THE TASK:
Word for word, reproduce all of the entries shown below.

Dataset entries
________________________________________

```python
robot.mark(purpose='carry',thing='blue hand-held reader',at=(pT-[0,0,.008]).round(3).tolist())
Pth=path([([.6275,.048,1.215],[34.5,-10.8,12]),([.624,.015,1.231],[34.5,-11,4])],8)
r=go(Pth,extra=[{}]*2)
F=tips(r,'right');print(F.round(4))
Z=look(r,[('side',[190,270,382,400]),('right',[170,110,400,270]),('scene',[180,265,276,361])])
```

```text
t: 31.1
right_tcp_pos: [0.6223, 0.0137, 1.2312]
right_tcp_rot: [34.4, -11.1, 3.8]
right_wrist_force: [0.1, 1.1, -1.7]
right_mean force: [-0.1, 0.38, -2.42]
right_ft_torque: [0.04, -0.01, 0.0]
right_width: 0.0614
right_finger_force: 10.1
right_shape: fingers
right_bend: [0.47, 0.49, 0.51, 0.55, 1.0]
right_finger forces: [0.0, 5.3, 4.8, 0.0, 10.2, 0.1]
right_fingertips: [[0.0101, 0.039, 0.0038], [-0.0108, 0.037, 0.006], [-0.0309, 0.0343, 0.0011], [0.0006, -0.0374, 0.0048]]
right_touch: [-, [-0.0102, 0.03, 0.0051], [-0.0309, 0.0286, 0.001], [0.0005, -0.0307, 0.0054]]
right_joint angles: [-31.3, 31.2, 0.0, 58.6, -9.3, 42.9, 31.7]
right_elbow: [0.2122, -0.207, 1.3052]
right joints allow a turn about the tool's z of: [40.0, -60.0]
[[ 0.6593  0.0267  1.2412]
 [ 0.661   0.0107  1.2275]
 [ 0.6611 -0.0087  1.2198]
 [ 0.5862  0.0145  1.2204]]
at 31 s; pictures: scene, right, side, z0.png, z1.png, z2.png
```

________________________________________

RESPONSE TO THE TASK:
```python
robot.mark(purpose='carry',thing='blue hand-held reader',at=(pT-[0,0,.008]).round(3).tolist())
Pth=path([([.6275,.048,1.215],[34.5,-10.8,12]),([.624,.015,1.231],[34.5,-11,4])],8)
r=go(Pth,extra=[{}]*2)
F=tips(r,'right');print(F.round(4))
Z=look(r,[('side',[190,270,382,400]),('right',[170,110,400,270]),('scene',[180,265,276,361])])
```

```text
t: 31.1
right_tcp_pos: [0.6223, 0.0137, 1.2312]
right_tcp_rot: [34.4, -11.1, 3.8]
right_wrist_force: [0.1, 1.1, -1.7]
right_mean force: [-0.1, 0.38, -2.42]
right_ft_torque: [0.04, -0.01, 0.0]
right_width: 0.0614
right_finger_force: 10.1
right_shape: fingers
right_bend: [0.47, 0.49, 0.51, 0.55, 1.0]
right_finger forces: [0.0, 5.3, 4.8, 0.0, 10.2, 0.1]
right_fingertips: [[0.0101, 0.039, 0.0038], [-0.0108, 0.037, 0.006], [-0.0309, 0.0343, 0.0011], [0.0006, -0.0374, 0.0048]]
right_touch: [-, [-0.0102, 0.03, 0.0051], [-0.0309, 0.0286, 0.001], [0.0005, -0.0307, 0.0054]]
right_joint angles: [-31.3, 31.2, 0.0, 58.6, -9.3, 42.9, 31.7]
right_elbow: [0.2122, -0.207, 1.3052]
right joints allow a turn about the tool's z of: [40.0, -60.0]
[[ 0.6593  0.0267  1.2412]
 [ 0.661   0.0107  1.2275]
 [ 0.6611 -0.0087  1.2198]
 [ 0.5862  0.0145  1.2204]]
at 31 s; pictures: scene, right, side, z0.png, z1.png, z2.png
```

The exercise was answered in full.